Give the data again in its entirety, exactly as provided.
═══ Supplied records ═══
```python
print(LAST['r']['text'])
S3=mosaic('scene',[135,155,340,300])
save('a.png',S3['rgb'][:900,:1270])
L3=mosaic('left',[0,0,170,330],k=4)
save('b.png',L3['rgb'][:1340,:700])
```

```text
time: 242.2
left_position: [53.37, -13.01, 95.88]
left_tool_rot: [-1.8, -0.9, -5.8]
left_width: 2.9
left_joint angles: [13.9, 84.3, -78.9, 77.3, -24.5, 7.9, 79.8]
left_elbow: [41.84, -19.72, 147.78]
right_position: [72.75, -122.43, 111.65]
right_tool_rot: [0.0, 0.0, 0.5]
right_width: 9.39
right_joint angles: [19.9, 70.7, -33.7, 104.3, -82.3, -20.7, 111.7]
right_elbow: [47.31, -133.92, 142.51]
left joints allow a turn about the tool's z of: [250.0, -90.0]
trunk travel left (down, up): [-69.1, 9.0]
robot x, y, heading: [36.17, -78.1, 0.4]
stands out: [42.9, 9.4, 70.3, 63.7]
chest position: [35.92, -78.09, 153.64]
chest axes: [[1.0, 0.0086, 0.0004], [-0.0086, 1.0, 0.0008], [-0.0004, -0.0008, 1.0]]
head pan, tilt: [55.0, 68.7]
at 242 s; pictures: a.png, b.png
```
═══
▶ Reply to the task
```python
print(LAST['r']['text'])
S3=mosaic('scene',[135,155,340,300])
save('a.png',S3['rgb'][:900,:1270])
L3=mosaic('left',[0,0,170,330],k=4)
save('b.png',L3['rgb'][:1340,:700])
```

```text
time: 242.2
left_position: [53.37, -13.01, 95.88]
left_tool_rot: [-1.8, -0.9, -5.8]
left_width: 2.9
left_joint angles: [13.9, 84.3, -78.9, 77.3, -24.5, 7.9, 79.8]
left_elbow: [41.84, -19.72, 147.78]
right_position: [72.75, -122.43, 111.65]
right_tool_rot: [0.0, 0.0, 0.5]
right_width: 9.39
right_joint angles: [19.9, 70.7, -33.7, 104.3, -82.3, -20.7, 111.7]
right_elbow: [47.31, -133.92, 142.51]
left joints allow a turn about the tool's z of: [250.0, -90.0]
trunk travel left (down, up): [-69.1, 9.0]
robot x, y, heading: [36.17, -78.1, 0.4]
stands out: [42.9, 9.4, 70.3, 63.7]
chest position: [35.92, -78.09, 153.64]
chest axes: [[1.0, 0.0086, 0.0004], [-0.0086, 1.0, 0.0008], [-0.0004, -0.0008, 1.0]]
head pan, tilt: [55.0, 68.7]
at 242 s; pictures: a.png, b.png
```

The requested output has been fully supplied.